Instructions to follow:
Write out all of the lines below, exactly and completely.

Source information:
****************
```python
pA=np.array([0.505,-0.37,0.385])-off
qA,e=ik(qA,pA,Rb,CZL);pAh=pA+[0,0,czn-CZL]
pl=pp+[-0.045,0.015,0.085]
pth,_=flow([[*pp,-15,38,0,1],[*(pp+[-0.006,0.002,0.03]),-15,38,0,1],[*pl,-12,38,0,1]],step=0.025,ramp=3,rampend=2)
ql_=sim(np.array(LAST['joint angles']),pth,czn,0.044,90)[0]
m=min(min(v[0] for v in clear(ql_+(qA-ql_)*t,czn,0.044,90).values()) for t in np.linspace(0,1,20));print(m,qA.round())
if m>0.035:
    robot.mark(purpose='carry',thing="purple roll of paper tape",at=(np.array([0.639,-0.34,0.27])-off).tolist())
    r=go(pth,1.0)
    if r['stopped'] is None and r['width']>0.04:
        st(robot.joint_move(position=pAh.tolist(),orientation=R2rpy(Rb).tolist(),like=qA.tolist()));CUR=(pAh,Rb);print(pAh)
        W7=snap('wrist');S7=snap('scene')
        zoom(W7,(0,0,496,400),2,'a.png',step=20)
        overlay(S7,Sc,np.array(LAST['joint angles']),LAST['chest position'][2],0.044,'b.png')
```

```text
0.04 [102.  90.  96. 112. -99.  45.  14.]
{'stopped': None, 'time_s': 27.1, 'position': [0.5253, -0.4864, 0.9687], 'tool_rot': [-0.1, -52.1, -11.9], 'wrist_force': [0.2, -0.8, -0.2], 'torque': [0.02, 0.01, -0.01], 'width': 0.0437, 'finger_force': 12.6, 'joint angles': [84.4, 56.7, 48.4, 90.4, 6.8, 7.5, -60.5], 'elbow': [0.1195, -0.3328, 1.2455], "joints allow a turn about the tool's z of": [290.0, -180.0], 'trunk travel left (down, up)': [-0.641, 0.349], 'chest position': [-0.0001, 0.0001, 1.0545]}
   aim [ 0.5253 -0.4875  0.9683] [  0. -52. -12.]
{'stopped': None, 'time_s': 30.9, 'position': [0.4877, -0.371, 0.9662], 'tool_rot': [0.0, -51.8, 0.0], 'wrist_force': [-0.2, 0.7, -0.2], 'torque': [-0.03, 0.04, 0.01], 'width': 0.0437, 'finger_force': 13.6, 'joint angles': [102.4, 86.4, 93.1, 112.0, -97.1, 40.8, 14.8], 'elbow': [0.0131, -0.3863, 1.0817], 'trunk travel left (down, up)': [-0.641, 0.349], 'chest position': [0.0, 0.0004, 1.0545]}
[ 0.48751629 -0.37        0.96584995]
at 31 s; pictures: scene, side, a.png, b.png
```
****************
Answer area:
```python
pA=np.array([0.505,-0.37,0.385])-off
qA,e=ik(qA,pA,Rb,CZL);pAh=pA+[0,0,czn-CZL]
pl=pp+[-0.045,0.015,0.085]
pth,_=flow([[*pp,-15,38,0,1],[*(pp+[-0.006,0.002,0.03]),-15,38,0,1],[*pl,-12,38,0,1]],step=0.025,ramp=3,rampend=2)
ql_=sim(np.array(LAST['joint angles']),pth,czn,0.044,90)[0]
m=min(min(v[0] for v in clear(ql_+(qA-ql_)*t,czn,0.044,90).values()) for t in np.linspace(0,1,20));print(m,qA.round())
if m>0.035:
    robot.mark(purpose='carry',thing="purple roll of paper tape",at=(np.array([0.639,-0.34,0.27])-off).tolist())
    r=go(pth,1.0)
    if r['stopped'] is None and r['width']>0.04:
        st(robot.joint_move(position=pAh.tolist(),orientation=R2rpy(Rb).tolist(),like=qA.tolist()));CUR=(pAh,Rb);print(pAh)
        W7=snap('wrist');S7=snap('scene')
        zoom(W7,(0,0,496,400),2,'a.png',step=20)
        overlay(S7,Sc,np.array(LAST['joint angles']),LAST['chest position'][2],0.044,'b.png')
```

```text
0.04 [102.  90.  96. 112. -99.  45.  14.]
{'stopped': None, 'time_s': 27.1, 'position': [0.5253, -0.4864, 0.9687], 'tool_rot': [-0.1, -52.1, -11.9], 'wrist_force': [0.2, -0.8, -0.2], 'torque': [0.02, 0.01, -0.01], 'width': 0.0437, 'finger_force': 12.6, 'joint angles': [84.4, 56.7, 48.4, 90.4, 6.8, 7.5, -60.5], 'elbow': [0.1195, -0.3328, 1.2455], "joints allow a turn about the tool's z of": [290.0, -180.0], 'trunk travel left (down, up)': [-0.641, 0.349], 'chest position': [-0.0001, 0.0001, 1.0545]}
   aim [ 0.5253 -0.4875  0.9683] [  0. -52. -12.]
{'stopped': None, 'time_s': 30.9, 'position': [0.4877, -0.371, 0.9662], 'tool_rot': [0.0, -51.8, 0.0], 'wrist_force': [-0.2, 0.7, -0.2], 'torque': [-0.03, 0.04, 0.01], 'width': 0.0437, 'finger_force': 13.6, 'joint angles': [102.4, 86.4, 93.1, 112.0, -97.1, 40.8, 14.8], 'elbow': [0.0131, -0.3863, 1.0817], 'trunk travel left (down, up)': [-0.641, 0.349], 'chest position': [0.0, 0.0004, 1.0545]}
[ 0.48751629 -0.37        0.96584995]
at 31 s; pictures: scene, side, a.png, b.png
```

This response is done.